FRANKFURT (Reuters) - Oil prices could spin out of control if markets are hit by a further supply shock similar to that caused by unrest in Libya, according to a Goldman Sachs fund manager.
Brent crude for April delivery soared 26 percent after a wave of civil unrest gripping the Middle East Northern Africa (MENA) region, starting with Tunisia in December, raised concerns about supply shortage of oil.
On Wednesday, Brent rose beyond $116 a barrel, boosted by reports of government counter-attacks on rebel-held towns in the east of Libya, the world’s 12th largest oil exporter.
The International Energy Agency has said that top oil exporter Saudi Arabia is capable of covering any outage in Libyan oil production, standing at 1.6 million barrels per day (bpd).
But production disruption already threatens to make a serious dent in the less than 5 million bpd of OPEC oil that can be swiftly added to markets in times of shortage.
“If we get another supply shock, who knows where the oil price would go from here,” Edward Perkin, the chief investment officer of the European equity team at Goldman Sachs Asset Management told Reuters in an interview.
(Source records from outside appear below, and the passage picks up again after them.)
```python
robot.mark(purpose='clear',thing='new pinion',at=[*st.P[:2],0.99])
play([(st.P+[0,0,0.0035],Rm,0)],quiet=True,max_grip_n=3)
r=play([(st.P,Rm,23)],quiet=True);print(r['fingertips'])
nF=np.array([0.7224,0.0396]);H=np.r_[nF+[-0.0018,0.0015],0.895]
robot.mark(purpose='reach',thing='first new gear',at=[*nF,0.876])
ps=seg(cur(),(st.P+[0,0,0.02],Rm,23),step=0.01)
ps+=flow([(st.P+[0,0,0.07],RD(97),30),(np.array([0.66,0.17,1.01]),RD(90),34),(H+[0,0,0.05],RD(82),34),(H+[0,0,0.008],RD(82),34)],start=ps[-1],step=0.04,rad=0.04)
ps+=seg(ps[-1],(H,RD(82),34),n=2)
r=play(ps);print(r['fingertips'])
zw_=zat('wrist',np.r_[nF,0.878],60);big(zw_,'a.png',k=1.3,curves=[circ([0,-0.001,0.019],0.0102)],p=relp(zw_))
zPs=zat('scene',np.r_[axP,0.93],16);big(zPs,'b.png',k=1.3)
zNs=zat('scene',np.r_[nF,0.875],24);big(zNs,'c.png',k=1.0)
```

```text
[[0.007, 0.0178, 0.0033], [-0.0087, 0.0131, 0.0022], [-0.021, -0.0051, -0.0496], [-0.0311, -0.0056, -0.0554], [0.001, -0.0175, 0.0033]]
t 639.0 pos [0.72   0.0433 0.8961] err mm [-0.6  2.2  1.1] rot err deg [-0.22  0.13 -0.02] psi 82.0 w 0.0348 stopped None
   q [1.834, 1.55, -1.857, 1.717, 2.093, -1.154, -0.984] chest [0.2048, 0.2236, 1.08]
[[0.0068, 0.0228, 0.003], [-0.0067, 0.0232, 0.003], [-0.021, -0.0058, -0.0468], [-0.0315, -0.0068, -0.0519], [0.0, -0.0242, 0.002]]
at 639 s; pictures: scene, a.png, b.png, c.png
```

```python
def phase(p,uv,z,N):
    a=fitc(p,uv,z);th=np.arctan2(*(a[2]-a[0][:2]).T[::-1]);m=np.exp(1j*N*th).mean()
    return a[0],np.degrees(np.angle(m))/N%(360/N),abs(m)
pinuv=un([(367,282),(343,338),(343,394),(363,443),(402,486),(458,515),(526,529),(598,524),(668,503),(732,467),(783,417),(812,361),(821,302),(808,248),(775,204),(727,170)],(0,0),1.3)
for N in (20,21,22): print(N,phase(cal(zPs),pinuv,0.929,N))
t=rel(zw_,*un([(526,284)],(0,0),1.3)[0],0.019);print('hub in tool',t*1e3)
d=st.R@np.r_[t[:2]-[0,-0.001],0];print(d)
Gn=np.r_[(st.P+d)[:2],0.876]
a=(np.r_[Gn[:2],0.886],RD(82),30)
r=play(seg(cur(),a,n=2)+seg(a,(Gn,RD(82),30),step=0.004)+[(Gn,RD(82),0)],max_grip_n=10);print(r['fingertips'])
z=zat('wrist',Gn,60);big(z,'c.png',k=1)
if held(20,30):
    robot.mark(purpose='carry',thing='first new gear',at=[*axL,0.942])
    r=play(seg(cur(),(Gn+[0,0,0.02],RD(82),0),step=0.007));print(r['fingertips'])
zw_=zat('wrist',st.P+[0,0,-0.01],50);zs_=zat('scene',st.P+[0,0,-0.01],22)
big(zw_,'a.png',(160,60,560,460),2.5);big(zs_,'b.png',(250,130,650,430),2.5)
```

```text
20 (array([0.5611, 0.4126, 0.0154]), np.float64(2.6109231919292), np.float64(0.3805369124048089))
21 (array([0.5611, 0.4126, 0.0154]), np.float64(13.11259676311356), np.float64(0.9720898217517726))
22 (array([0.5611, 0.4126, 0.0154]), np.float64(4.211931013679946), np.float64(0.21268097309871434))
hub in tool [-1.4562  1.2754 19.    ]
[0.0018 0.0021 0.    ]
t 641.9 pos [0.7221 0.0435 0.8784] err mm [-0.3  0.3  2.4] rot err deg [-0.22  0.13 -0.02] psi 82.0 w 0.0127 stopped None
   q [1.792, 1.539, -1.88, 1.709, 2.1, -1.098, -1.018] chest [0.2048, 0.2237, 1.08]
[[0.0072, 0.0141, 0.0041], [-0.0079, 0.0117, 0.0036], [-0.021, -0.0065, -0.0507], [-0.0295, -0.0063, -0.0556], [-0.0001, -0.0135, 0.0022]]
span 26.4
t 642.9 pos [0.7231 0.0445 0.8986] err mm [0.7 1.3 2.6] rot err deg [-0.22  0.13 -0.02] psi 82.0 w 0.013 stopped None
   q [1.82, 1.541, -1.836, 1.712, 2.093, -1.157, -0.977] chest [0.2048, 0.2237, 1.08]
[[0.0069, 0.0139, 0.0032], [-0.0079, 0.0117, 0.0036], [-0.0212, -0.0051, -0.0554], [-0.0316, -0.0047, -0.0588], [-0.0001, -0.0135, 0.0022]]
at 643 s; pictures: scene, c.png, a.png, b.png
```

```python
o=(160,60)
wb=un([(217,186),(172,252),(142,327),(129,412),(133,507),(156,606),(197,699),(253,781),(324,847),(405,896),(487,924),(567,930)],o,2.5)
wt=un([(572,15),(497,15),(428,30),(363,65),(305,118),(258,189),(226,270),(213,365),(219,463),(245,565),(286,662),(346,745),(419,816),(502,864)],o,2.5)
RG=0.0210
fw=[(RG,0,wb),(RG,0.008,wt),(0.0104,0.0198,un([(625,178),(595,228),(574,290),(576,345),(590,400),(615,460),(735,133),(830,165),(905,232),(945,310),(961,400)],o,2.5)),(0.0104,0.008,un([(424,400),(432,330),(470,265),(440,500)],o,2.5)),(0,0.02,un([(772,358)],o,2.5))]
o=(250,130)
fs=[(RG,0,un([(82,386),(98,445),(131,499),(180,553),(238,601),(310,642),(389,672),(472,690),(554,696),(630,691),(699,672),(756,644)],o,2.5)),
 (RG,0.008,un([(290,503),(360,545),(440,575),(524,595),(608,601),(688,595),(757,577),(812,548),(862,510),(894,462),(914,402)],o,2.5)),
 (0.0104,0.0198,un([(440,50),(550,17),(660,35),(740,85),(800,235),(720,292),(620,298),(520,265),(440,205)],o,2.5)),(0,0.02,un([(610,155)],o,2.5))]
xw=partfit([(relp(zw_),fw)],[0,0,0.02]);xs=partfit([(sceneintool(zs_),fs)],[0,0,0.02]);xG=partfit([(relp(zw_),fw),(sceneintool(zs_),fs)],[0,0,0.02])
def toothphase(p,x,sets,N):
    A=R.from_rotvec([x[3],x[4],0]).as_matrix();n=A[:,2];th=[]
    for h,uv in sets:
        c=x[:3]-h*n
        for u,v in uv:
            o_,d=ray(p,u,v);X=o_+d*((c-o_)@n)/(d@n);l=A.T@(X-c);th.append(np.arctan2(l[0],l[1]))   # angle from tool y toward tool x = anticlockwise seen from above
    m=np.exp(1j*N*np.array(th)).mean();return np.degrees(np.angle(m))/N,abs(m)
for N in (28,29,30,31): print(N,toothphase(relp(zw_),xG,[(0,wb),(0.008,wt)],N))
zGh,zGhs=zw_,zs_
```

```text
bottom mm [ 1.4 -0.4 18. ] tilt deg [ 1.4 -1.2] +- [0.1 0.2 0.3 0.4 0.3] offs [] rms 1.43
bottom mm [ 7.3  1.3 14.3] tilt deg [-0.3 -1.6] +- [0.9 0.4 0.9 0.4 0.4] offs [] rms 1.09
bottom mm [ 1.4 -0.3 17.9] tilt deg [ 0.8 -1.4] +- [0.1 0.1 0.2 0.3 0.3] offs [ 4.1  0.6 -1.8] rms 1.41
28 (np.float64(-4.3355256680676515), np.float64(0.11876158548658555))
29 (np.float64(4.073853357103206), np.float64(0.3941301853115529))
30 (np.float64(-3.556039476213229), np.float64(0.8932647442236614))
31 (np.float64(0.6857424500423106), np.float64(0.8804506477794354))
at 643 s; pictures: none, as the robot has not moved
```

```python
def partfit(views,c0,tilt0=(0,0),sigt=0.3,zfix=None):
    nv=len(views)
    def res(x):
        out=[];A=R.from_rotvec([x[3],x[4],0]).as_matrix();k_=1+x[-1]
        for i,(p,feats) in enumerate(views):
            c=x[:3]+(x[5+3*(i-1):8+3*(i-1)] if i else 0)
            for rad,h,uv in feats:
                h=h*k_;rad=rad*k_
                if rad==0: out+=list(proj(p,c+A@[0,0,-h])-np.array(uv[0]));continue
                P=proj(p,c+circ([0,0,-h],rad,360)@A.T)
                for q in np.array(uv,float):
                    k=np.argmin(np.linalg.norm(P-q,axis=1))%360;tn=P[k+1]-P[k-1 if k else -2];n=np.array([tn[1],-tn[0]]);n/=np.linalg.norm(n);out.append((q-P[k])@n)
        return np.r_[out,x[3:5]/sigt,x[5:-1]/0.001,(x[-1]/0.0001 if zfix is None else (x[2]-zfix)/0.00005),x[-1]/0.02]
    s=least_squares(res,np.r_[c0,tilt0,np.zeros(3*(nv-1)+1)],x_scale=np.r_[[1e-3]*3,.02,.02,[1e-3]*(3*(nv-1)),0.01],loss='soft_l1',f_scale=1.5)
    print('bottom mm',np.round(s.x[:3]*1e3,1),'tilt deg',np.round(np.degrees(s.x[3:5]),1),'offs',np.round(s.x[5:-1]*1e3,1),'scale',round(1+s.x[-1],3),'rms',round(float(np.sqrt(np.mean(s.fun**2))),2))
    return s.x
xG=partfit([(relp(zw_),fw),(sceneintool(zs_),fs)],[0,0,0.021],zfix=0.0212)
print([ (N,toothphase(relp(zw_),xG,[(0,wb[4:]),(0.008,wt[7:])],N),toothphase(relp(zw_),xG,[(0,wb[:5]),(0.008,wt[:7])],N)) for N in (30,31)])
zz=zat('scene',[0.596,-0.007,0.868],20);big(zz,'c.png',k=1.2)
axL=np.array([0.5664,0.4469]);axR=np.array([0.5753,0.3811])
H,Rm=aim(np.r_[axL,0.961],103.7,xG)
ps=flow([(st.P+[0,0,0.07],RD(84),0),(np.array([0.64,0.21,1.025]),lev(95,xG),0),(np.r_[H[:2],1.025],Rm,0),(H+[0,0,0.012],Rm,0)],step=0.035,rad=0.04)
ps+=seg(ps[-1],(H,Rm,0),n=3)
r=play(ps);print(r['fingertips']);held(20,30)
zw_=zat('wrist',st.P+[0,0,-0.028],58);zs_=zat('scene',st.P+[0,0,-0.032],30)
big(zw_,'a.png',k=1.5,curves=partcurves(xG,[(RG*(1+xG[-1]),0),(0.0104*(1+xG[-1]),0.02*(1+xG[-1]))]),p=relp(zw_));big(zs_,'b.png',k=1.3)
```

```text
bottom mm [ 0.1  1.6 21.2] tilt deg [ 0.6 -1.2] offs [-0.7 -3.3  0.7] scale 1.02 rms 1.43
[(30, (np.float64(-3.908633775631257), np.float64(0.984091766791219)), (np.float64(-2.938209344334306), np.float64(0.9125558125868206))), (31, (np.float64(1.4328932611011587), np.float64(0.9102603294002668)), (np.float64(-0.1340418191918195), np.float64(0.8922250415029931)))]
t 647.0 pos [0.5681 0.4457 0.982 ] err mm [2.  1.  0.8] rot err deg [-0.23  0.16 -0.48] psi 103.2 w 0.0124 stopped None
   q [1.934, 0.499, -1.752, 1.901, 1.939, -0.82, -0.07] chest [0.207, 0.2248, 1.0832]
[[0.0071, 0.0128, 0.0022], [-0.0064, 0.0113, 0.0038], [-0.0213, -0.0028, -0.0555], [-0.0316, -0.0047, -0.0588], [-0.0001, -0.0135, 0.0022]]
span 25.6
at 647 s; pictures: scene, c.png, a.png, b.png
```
“We acknowledge the uncertainty, but then times are always uncertain. The way we try to tackle it is to contemplate several paths for every stock we hold.”
Perkin oversees the GS Europe Portfolio -- worth about 62 million euros ($86 million) -- which pursues a bottom-up stock picking strategy.
More than a fifth of the fund is invested in European financial stocks, including Swiss UBS, French BNP Paribas and HSBC, its top holding.
Compared with its benchmark, the MSCI Europe Index, the fund is underweight on utilities, which Perkin said were looking rather expensive in light of falling power prices and expected earnings pressure.
Asked why he saw Europe, which is far behind emerging markets in terms of growth expectations, as a valid investment case, Perkin said: “Growth projections for Europe may be modest compared with emerging markets. But companies that are listed there are not necessarily a replication of those modest fundamentals.”
He added some European stocks would offer exposure to developing countries without actually investing there, pointing to commodity stocks as an example, including Anglo-American miner Rio Tinto, another top holding.